王太子シャルルはジャンヌダルクの健気なそして勇敢な活躍によって 無事ランスへ行き、フランスの歴代国王が戴冠式を挙げた大聖堂で無事戴冠式を上げヴァロワ朝第5代の国王としてシャルル7世となります。
シャルルは第4代国王シャルル6世と王妃イザボー・ド・バビエールの5男として生まれました。 しかし、これからがこのブログの名前とした「色」に関係してくるのですが、イザボーは俗に「淫乱王妃」というあまり有難くない綽名をもらってしまうほど、フランス、ブルゴーニュ、イングランドの国王級の男性にいろいろと 仕掛けをして国の運命を狂わせてしまう女性だったようです。お蔭で王太子シャルルも自分は国王シャルル6世の子ではないのではないかという懐疑に生涯取り憑かれていたといわれています。
そんなこともあってか、清純なジャンヌダルクのおかげで戴冠式を挙げながら、その後ジャンヌがコンピエーニュでブルゴーニュ派の捕虜となりイングランドに売られた後も、魔女裁判にかけられた時も救出を試みるわけでもなく冷たく放置したままなのですね。
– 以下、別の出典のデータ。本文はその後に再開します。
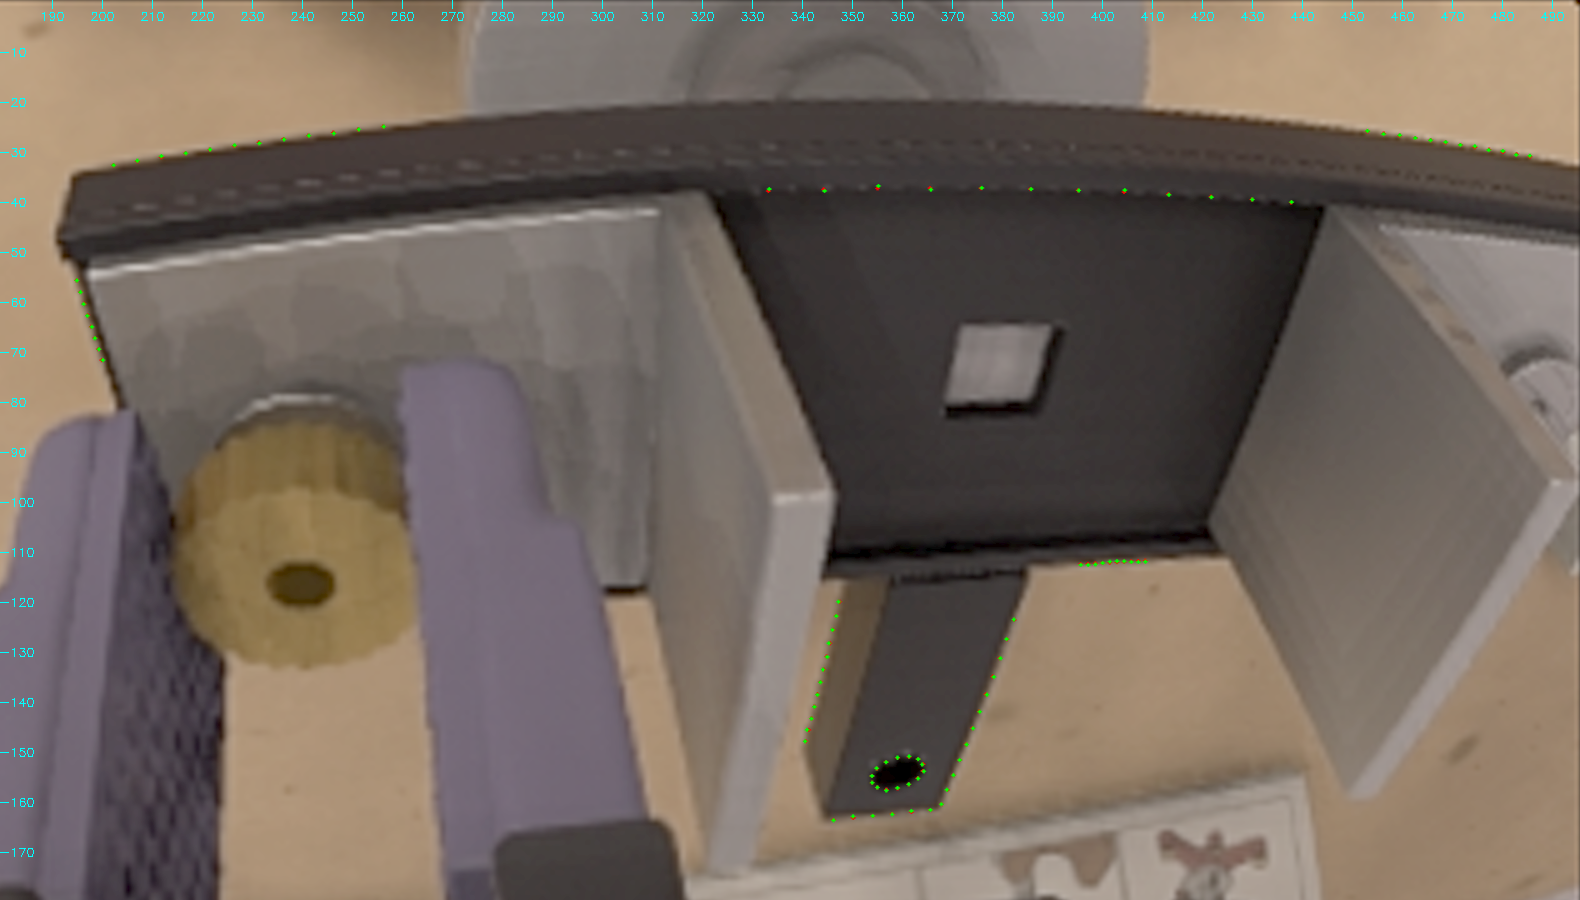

シャルル7世のお妃はアンジュー公ルイ2世とヨーランド・ダラゴンの長女マリー・ダンジューです。正式なお妃がいるのにあろうことかお妾、側室、フランスじゃあ正式に国王とかに認められた「寵姫」をもち、もう首ったけと言うかいうなりになってしまう情けない国王なんですね。シャルル7世の寵姫がフランス一の美女と謳われたアグネス・ソレルです。
1415年イングランド王ヘンリー5世がフランスに侵攻。アザンクールの戦いでアルマニャック派を中心とするフランス軍に大勝しノルマンデイーを征服します。
シャルルの兄は2人とも早死にしシャルルが王太子となります。パリはブルゴーニュ派の支配するところとなりシャルルはブルジュに亡命しました。
1419年、シャルル王太子とブルゴーニュ公ジャン1世(無怖公)はイングランド王に対して共闘すべく、和解交渉をモントローというセーヌ河とヨンヌ川が合流する町で開きます。交渉の場で王太子支持者が無怖公を暗殺してしまいます。
ブルゴーニュ派は怒りこれを機にイングランドと手を組むことになります。
トロワ条約が結ばれ、あろうことに王妃イザボー・ド・バビエールはイングランド王ヘンリー5世が将来フランスの国王を兼ねるといった条項を書き入れてしまいます。
フランスにとって幸いなことにヘンリー5世は病死してしまい、フランス国王とはなれませんでした。